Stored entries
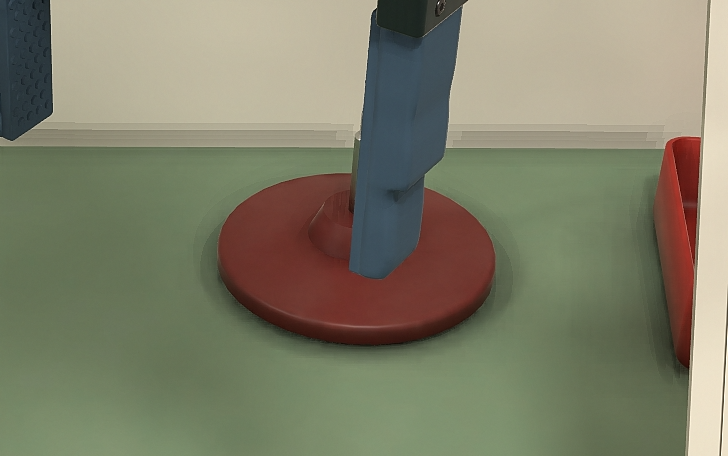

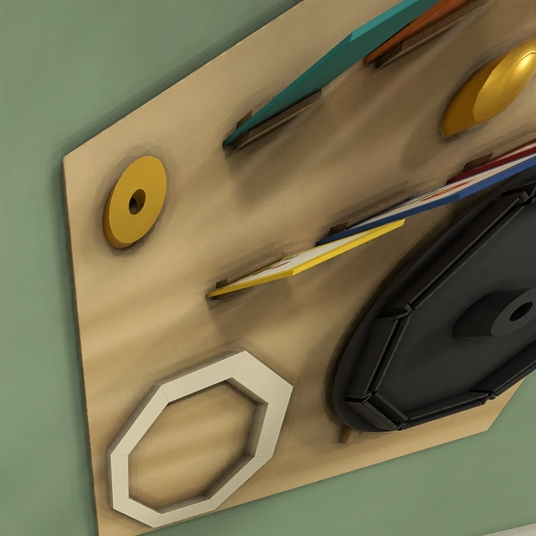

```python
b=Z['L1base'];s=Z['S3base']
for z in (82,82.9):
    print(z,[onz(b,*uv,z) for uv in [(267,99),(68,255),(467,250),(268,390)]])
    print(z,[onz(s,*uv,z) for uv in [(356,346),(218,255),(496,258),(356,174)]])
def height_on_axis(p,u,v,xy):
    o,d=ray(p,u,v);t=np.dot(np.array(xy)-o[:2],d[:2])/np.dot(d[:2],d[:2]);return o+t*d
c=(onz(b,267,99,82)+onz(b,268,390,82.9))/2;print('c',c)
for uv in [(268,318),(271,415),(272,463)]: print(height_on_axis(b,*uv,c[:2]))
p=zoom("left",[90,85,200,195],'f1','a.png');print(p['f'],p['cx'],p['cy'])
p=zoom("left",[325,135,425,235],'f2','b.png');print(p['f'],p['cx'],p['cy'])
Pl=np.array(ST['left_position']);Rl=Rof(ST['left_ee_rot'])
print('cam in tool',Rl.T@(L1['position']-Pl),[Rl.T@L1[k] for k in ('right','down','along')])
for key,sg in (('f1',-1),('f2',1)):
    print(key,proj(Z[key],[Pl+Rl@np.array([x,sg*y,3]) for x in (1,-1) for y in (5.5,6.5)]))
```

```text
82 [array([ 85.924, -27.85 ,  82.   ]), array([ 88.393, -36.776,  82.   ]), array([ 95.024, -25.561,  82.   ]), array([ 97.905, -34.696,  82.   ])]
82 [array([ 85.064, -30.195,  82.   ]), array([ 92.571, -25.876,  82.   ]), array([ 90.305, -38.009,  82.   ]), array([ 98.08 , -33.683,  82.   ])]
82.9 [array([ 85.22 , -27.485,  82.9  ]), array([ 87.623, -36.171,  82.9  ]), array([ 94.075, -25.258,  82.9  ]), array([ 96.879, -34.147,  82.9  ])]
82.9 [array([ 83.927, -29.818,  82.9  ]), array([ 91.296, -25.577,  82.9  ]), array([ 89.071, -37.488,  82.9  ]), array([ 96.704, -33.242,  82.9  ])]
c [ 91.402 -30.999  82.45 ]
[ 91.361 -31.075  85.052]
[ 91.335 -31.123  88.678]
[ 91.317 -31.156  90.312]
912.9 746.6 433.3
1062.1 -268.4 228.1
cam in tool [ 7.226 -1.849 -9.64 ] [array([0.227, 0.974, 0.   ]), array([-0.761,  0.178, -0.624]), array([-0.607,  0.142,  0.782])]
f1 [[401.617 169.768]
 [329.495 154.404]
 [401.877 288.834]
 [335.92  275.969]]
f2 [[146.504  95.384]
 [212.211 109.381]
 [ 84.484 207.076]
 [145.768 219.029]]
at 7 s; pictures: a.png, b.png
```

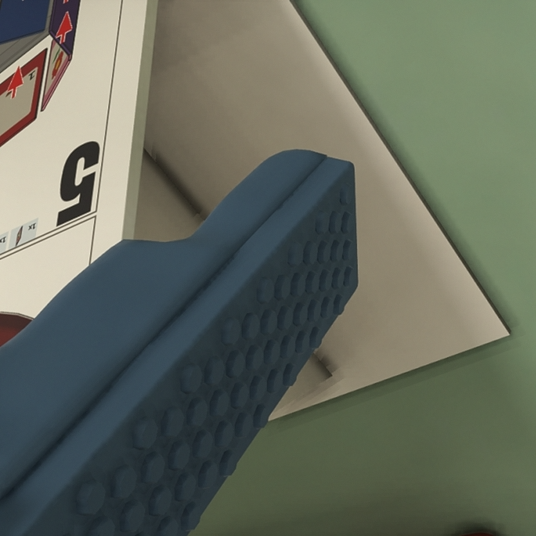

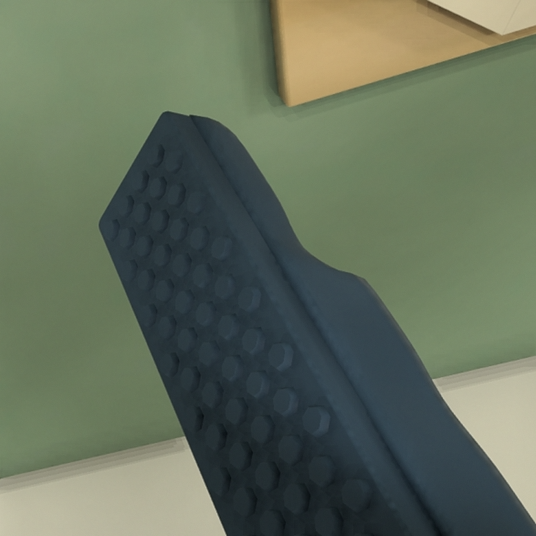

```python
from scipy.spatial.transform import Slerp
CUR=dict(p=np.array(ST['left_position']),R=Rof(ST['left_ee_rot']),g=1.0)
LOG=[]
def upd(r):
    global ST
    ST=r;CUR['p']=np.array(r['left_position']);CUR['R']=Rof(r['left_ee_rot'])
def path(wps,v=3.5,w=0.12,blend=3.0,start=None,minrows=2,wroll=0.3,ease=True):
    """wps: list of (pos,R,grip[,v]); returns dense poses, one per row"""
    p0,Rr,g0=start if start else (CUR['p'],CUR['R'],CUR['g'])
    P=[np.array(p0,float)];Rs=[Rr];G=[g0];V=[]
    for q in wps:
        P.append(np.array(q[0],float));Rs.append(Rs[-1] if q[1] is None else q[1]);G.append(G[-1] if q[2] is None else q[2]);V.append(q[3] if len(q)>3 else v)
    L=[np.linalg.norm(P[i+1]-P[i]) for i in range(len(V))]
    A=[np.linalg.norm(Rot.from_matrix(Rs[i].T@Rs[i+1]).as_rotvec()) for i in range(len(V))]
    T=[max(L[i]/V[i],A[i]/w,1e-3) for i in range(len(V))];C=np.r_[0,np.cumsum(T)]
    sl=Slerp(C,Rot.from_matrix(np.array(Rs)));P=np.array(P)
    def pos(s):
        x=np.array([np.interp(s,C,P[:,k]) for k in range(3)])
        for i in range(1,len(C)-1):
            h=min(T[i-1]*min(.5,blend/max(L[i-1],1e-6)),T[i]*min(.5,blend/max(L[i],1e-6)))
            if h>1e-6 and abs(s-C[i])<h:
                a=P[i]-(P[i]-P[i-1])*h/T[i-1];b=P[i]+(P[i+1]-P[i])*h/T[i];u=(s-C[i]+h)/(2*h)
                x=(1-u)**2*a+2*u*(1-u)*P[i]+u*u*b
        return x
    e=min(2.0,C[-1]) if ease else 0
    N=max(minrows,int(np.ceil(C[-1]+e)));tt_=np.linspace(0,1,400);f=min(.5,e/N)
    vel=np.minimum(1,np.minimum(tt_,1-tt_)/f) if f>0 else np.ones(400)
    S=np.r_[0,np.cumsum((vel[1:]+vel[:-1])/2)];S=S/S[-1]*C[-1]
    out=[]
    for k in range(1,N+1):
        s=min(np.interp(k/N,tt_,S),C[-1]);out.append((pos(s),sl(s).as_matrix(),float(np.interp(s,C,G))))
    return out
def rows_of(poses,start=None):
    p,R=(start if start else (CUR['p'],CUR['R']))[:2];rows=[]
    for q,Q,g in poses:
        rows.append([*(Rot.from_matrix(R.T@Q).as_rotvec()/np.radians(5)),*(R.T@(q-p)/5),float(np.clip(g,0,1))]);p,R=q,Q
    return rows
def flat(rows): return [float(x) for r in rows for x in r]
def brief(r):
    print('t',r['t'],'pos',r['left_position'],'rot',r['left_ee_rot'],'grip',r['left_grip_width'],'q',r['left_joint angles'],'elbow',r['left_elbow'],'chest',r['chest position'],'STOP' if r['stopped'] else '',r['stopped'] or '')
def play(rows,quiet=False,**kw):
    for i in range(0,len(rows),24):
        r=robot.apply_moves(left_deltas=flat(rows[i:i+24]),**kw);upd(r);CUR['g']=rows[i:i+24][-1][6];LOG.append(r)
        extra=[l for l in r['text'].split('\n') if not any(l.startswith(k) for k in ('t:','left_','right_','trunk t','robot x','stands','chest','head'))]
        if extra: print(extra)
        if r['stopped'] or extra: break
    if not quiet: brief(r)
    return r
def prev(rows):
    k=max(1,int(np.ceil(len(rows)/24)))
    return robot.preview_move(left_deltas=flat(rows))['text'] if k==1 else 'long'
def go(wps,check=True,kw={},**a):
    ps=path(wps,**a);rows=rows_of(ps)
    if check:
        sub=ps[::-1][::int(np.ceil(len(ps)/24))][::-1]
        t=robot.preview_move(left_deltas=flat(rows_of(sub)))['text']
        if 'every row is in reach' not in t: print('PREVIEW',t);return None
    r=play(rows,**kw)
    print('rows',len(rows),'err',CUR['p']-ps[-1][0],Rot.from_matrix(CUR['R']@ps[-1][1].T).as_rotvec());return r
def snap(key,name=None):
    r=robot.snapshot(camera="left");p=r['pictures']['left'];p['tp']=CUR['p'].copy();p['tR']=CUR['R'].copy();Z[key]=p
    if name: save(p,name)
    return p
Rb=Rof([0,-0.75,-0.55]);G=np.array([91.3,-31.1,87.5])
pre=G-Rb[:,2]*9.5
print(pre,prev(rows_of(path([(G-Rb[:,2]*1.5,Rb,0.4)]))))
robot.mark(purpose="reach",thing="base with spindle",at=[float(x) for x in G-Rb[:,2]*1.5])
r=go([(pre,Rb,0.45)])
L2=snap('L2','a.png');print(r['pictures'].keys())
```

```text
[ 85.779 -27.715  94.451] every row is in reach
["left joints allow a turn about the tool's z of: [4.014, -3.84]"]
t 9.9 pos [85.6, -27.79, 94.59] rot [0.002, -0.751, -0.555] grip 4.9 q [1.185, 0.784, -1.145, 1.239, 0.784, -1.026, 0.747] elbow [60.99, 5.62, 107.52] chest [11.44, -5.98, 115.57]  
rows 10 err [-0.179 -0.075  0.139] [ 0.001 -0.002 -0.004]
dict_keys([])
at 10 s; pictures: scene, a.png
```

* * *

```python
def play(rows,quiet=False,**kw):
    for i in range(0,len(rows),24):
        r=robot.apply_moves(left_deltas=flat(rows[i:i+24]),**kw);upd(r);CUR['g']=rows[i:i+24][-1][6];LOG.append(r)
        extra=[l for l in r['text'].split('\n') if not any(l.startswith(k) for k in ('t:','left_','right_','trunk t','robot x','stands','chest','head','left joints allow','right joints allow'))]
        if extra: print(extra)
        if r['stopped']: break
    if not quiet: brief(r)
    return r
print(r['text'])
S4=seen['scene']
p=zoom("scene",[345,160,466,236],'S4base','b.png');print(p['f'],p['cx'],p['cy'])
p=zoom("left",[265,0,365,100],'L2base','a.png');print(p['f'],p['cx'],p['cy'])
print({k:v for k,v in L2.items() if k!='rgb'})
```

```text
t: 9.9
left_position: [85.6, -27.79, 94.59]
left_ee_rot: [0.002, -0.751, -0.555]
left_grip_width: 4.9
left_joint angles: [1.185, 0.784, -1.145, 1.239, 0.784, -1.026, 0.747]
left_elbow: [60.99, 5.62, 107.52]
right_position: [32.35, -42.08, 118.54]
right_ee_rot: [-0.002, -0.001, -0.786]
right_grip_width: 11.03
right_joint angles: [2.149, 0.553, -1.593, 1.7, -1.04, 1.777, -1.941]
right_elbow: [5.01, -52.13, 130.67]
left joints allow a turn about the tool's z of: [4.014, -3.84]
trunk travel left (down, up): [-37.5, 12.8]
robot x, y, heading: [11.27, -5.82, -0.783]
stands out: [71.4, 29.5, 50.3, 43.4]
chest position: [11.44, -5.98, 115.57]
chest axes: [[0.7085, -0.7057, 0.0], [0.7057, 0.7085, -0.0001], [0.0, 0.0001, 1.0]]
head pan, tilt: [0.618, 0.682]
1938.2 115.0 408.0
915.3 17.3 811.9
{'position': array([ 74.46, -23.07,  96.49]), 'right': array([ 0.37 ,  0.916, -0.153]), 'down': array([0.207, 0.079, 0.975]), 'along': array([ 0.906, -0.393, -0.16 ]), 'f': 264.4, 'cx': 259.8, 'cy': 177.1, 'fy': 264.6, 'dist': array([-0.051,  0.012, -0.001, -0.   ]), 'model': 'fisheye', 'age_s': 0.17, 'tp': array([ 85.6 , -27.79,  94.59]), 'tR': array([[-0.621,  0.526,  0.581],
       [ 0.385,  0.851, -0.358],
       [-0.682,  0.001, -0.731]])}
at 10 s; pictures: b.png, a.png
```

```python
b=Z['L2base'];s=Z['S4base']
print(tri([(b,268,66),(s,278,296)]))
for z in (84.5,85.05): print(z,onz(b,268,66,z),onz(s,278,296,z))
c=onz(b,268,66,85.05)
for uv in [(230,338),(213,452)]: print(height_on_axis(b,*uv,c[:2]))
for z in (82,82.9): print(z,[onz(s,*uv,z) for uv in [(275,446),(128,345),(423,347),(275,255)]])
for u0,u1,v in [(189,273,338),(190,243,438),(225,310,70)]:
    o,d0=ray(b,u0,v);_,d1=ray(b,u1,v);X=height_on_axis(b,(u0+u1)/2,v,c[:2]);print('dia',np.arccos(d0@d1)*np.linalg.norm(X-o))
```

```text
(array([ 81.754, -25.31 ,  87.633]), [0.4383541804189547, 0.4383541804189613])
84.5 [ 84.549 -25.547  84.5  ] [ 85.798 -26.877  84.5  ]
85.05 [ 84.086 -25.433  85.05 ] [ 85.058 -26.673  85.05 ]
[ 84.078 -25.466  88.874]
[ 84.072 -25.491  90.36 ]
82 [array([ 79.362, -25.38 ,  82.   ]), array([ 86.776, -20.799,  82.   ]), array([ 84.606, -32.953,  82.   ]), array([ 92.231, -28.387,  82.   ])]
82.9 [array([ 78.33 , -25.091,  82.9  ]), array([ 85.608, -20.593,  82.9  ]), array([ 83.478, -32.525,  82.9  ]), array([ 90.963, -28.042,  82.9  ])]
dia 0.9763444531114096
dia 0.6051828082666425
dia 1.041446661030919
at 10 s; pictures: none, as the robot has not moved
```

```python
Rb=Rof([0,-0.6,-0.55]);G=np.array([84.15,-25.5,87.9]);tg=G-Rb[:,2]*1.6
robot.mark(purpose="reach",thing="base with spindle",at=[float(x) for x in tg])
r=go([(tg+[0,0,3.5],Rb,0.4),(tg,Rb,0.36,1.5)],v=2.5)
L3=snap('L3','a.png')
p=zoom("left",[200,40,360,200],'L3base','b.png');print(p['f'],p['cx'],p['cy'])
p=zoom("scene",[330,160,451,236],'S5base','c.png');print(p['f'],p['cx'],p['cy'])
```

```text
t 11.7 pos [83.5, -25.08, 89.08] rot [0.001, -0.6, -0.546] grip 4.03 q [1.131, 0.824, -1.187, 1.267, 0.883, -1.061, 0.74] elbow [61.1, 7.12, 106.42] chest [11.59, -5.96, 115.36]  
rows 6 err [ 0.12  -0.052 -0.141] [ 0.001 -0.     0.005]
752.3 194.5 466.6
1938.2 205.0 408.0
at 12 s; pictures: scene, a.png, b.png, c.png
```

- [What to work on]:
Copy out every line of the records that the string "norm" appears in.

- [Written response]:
    L=[np.linalg.norm(P[i+1]-P[i]) for i in range(len(V))]
    A=[np.linalg.norm(Rot.from_matrix(Rs[i].T@Rs[i+1]).as_rotvec()) for i in range(len(V))]
    o,d0=ray(b,u0,v);_,d1=ray(b,u1,v);X=height_on_axis(b,(u0+u1)/2,v,c[:2]);print('dia',np.arccos(d0@d1)*np.linalg.norm(X-o))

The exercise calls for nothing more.